Ideas, musings and inspirations.

For the past two years, I have been using SCSS to build my websites. Developers everywhere have touched on the many benefits of SASS/SCSS compared to LESS and vanilla CSS in the past, so let’s just skip ahead to doing something cool.

With large higher education websites, I was finding that I was rewriting the same code many times in many different areas. To simplify this, I started building a “style-guide” to help me keep track of these elements for future use.

Complete Base SCSS

The easiest way I could think of to show this was to give you an image, then explain it.
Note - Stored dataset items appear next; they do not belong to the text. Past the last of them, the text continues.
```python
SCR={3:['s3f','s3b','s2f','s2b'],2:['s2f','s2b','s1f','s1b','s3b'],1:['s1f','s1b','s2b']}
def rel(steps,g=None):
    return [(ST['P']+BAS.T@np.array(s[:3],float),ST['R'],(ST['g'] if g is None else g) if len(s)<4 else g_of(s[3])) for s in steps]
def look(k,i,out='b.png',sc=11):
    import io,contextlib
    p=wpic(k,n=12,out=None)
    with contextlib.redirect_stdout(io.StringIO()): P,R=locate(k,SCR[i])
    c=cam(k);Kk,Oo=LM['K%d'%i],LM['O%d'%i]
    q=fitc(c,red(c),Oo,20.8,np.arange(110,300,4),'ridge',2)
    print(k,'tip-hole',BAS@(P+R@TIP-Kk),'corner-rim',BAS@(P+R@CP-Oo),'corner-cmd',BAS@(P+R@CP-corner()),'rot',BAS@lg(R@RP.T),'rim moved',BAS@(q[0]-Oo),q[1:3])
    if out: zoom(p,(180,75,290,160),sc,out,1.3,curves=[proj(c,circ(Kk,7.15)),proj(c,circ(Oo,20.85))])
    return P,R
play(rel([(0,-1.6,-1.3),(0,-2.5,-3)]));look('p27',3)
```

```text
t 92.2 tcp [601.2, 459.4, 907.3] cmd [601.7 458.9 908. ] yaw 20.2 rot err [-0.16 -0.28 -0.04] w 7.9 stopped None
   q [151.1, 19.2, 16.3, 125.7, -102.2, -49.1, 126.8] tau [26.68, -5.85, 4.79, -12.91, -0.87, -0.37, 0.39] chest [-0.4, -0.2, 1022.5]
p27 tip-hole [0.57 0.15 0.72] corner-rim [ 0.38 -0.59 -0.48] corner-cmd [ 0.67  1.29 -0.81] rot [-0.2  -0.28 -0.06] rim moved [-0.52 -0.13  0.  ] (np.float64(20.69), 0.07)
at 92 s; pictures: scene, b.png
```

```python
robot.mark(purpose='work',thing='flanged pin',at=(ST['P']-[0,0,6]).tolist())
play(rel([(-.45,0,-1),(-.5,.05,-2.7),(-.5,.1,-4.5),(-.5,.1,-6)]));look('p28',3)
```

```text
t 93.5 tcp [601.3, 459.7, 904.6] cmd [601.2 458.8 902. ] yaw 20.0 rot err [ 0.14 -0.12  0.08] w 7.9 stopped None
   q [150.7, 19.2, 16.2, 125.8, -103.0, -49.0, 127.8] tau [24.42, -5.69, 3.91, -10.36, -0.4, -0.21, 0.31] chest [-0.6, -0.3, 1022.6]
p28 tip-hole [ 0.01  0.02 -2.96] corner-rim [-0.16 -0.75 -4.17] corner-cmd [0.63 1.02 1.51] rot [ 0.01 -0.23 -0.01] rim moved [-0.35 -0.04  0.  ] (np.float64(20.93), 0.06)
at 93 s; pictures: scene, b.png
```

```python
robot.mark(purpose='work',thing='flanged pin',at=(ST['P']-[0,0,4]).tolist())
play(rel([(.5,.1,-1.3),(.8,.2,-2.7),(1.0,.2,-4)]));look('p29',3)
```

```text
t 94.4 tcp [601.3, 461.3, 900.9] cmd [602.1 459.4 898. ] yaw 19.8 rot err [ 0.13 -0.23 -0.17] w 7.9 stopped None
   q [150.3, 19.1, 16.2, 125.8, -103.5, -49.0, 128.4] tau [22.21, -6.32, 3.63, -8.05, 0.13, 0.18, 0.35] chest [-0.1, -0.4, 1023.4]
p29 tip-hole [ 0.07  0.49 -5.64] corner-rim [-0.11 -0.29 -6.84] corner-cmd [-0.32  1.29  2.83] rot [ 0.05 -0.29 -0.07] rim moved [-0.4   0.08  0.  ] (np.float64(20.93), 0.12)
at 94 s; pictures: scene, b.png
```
So let’s break it down:

Looks

This starts out with variable names for every color that I use with the “theme” of the site.  I like to name them with “$client-color: “as a variable name(client being changed to the actual client name), in case we have to cross the css with another file that also has a $yellow variable for instance.

Next I like to define the fonts that we are using. Again, I like to keep it true to normal as I can. Variables like $headline and $body can get pretty ambiguous and messy if there’s too many of them.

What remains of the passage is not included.